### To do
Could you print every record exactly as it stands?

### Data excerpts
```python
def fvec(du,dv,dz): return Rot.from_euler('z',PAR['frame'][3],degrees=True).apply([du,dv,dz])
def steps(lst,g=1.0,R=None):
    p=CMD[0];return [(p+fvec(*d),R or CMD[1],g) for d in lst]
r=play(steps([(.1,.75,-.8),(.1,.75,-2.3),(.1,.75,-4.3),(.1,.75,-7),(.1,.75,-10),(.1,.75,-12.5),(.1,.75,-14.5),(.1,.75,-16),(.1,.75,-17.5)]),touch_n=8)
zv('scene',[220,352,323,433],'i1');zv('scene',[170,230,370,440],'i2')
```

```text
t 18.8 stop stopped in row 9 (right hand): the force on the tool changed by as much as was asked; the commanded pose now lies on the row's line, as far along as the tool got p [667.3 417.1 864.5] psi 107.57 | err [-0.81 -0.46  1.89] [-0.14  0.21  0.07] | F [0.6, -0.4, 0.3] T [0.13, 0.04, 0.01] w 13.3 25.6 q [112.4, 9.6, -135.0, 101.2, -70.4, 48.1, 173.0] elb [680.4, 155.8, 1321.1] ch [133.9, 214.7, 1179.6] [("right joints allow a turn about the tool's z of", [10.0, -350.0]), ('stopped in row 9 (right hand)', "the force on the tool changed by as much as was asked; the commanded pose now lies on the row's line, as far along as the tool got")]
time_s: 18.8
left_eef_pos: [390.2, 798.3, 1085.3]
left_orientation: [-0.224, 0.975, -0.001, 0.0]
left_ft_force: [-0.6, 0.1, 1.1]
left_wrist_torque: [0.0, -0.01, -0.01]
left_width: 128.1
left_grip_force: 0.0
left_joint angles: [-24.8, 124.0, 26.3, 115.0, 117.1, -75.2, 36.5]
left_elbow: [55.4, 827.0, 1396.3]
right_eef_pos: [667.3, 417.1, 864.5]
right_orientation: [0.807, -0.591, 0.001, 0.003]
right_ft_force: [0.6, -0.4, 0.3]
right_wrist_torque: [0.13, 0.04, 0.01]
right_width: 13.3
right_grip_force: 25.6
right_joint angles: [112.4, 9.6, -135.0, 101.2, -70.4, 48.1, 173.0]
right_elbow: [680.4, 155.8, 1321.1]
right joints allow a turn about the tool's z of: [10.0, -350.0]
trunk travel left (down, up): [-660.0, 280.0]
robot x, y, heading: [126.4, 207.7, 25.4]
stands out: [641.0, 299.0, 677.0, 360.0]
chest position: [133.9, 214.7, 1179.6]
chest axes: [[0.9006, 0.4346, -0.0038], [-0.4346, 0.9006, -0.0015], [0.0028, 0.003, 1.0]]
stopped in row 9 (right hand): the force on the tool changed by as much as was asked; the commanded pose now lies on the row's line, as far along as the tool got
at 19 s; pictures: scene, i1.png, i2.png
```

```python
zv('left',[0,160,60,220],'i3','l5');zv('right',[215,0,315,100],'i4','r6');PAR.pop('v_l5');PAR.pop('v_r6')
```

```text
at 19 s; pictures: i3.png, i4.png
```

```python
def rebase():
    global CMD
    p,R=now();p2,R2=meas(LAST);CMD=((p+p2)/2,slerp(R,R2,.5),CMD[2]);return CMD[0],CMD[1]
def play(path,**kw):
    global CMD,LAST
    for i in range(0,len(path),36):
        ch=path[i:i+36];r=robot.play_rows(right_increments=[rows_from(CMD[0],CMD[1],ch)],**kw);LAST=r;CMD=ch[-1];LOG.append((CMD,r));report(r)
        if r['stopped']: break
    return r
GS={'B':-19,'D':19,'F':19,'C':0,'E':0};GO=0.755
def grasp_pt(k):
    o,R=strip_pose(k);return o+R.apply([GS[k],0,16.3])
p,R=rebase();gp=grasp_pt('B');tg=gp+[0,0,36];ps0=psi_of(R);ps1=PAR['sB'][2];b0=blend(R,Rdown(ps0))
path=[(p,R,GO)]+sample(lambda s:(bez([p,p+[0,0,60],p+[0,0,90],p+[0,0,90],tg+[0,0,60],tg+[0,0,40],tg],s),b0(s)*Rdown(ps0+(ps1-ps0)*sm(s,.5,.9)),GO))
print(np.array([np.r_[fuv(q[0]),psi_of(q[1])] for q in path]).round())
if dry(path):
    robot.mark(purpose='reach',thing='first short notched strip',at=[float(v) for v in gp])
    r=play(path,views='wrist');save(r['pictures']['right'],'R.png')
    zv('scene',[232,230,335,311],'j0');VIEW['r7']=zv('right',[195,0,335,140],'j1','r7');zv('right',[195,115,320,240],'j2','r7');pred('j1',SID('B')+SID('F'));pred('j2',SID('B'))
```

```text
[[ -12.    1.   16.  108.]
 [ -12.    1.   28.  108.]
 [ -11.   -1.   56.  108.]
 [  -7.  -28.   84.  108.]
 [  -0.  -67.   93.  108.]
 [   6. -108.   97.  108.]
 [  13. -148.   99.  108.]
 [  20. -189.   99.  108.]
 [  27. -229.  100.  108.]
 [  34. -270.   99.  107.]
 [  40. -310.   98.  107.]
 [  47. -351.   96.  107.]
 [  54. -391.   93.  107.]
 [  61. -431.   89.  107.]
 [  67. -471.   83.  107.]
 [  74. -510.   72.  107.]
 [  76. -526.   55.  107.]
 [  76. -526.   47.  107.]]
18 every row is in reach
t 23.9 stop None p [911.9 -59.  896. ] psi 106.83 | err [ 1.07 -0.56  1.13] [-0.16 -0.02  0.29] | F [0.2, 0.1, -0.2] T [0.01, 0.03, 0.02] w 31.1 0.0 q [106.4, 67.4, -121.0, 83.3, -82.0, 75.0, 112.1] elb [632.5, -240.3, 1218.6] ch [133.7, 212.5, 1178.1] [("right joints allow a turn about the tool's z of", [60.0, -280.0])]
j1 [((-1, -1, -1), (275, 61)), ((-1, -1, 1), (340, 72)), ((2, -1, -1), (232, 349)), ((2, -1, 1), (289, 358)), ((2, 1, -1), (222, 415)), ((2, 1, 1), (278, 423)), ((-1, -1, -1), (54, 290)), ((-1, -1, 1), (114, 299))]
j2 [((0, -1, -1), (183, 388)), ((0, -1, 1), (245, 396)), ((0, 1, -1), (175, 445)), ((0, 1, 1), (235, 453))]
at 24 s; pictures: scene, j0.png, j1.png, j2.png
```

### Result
```python
def fvec(du,dv,dz): return Rot.from_euler('z',PAR['frame'][3],degrees=True).apply([du,dv,dz])
def steps(lst,g=1.0,R=None):
    p=CMD[0];return [(p+fvec(*d),R or CMD[1],g) for d in lst]
r=play(steps([(.1,.75,-.8),(.1,.75,-2.3),(.1,.75,-4.3),(.1,.75,-7),(.1,.75,-10),(.1,.75,-12.5),(.1,.75,-14.5),(.1,.75,-16),(.1,.75,-17.5)]),touch_n=8)
zv('scene',[220,352,323,433],'i1');zv('scene',[170,230,370,440],'i2')
```

```text
t 18.8 stop stopped in row 9 (right hand): the force on the tool changed by as much as was asked; the commanded pose now lies on the row's line, as far along as the tool got p [667.3 417.1 864.5] psi 107.57 | err [-0.81 -0.46  1.89] [-0.14  0.21  0.07] | F [0.6, -0.4, 0.3] T [0.13, 0.04, 0.01] w 13.3 25.6 q [112.4, 9.6, -135.0, 101.2, -70.4, 48.1, 173.0] elb [680.4, 155.8, 1321.1] ch [133.9, 214.7, 1179.6] [("right joints allow a turn about the tool's z of", [10.0, -350.0]), ('stopped in row 9 (right hand)', "the force on the tool changed by as much as was asked; the commanded pose now lies on the row's line, as far along as the tool got")]
time_s: 18.8
left_eef_pos: [390.2, 798.3, 1085.3]
left_orientation: [-0.224, 0.975, -0.001, 0.0]
left_ft_force: [-0.6, 0.1, 1.1]
left_wrist_torque: [0.0, -0.01, -0.01]
left_width: 128.1
left_grip_force: 0.0
left_joint angles: [-24.8, 124.0, 26.3, 115.0, 117.1, -75.2, 36.5]
left_elbow: [55.4, 827.0, 1396.3]
right_eef_pos: [667.3, 417.1, 864.5]
right_orientation: [0.807, -0.591, 0.001, 0.003]
right_ft_force: [0.6, -0.4, 0.3]
right_wrist_torque: [0.13, 0.04, 0.01]
right_width: 13.3
right_grip_force: 25.6
right_joint angles: [112.4, 9.6, -135.0, 101.2, -70.4, 48.1, 173.0]
right_elbow: [680.4, 155.8, 1321.1]
right joints allow a turn about the tool's z of: [10.0, -350.0]
trunk travel left (down, up): [-660.0, 280.0]
robot x, y, heading: [126.4, 207.7, 25.4]
stands out: [641.0, 299.0, 677.0, 360.0]
chest position: [133.9, 214.7, 1179.6]
chest axes: [[0.9006, 0.4346, -0.0038], [-0.4346, 0.9006, -0.0015], [0.0028, 0.003, 1.0]]
stopped in row 9 (right hand): the force on the tool changed by as much as was asked; the commanded pose now lies on the row's line, as far along as the tool got
at 19 s; pictures: scene, i1.png, i2.png
```

```python
zv('left',[0,160,60,220],'i3','l5');zv('right',[215,0,315,100],'i4','r6');PAR.pop('v_l5');PAR.pop('v_r6')
```

```text
at 19 s; pictures: i3.png, i4.png
```

```python
def rebase():
    global CMD
    p,R=now();p2,R2=meas(LAST);CMD=((p+p2)/2,slerp(R,R2,.5),CMD[2]);return CMD[0],CMD[1]
def play(path,**kw):
    global CMD,LAST
    for i in range(0,len(path),36):
        ch=path[i:i+36];r=robot.play_rows(right_increments=[rows_from(CMD[0],CMD[1],ch)],**kw);LAST=r;CMD=ch[-1];LOG.append((CMD,r));report(r)
        if r['stopped']: break
    return r
GS={'B':-19,'D':19,'F':19,'C':0,'E':0};GO=0.755
def grasp_pt(k):
    o,R=strip_pose(k);return o+R.apply([GS[k],0,16.3])
p,R=rebase();gp=grasp_pt('B');tg=gp+[0,0,36];ps0=psi_of(R);ps1=PAR['sB'][2];b0=blend(R,Rdown(ps0))
path=[(p,R,GO)]+sample(lambda s:(bez([p,p+[0,0,60],p+[0,0,90],p+[0,0,90],tg+[0,0,60],tg+[0,0,40],tg],s),b0(s)*Rdown(ps0+(ps1-ps0)*sm(s,.5,.9)),GO))
print(np.array([np.r_[fuv(q[0]),psi_of(q[1])] for q in path]).round())
if dry(path):
    robot.mark(purpose='reach',thing='first short notched strip',at=[float(v) for v in gp])
    r=play(path,views='wrist');save(r['pictures']['right'],'R.png')
    zv('scene',[232,230,335,311],'j0');VIEW['r7']=zv('right',[195,0,335,140],'j1','r7');zv('right',[195,115,320,240],'j2','r7');pred('j1',SID('B')+SID('F'));pred('j2',SID('B'))
```

```text
[[ -12.    1.   16.  108.]
 [ -12.    1.   28.  108.]
 [ -11.   -1.   56.  108.]
 [  -7.  -28.   84.  108.]
 [  -0.  -67.   93.  108.]
 [   6. -108.   97.  108.]
 [  13. -148.   99.  108.]
 [  20. -189.   99.  108.]
 [  27. -229.  100.  108.]
 [  34. -270.   99.  107.]
 [  40. -310.   98.  107.]
 [  47. -351.   96.  107.]
 [  54. -391.   93.  107.]
 [  61. -431.   89.  107.]
 [  67. -471.   83.  107.]
 [  74. -510.   72.  107.]
 [  76. -526.   55.  107.]
 [  76. -526.   47.  107.]]
18 every row is in reach
t 23.9 stop None p [911.9 -59.  896. ] psi 106.83 | err [ 1.07 -0.56  1.13] [-0.16 -0.02  0.29] | F [0.2, 0.1, -0.2] T [0.01, 0.03, 0.02] w 31.1 0.0 q [106.4, 67.4, -121.0, 83.3, -82.0, 75.0, 112.1] elb [632.5, -240.3, 1218.6] ch [133.7, 212.5, 1178.1] [("right joints allow a turn about the tool's z of", [60.0, -280.0])]
j1 [((-1, -1, -1), (275, 61)), ((-1, -1, 1), (340, 72)), ((2, -1, -1), (232, 349)), ((2, -1, 1), (289, 358)), ((2, 1, -1), (222, 415)), ((2, 1, 1), (278, 423)), ((-1, -1, -1), (54, 290)), ((-1, -1, 1), (114, 299))]
j2 [((0, -1, -1), (183, 388)), ((0, -1, 1), (245, 396)), ((0, 1, -1), (175, 445)), ((0, 1, 1), (235, 453))]
at 24 s; pictures: scene, j0.png, j1.png, j2.png
```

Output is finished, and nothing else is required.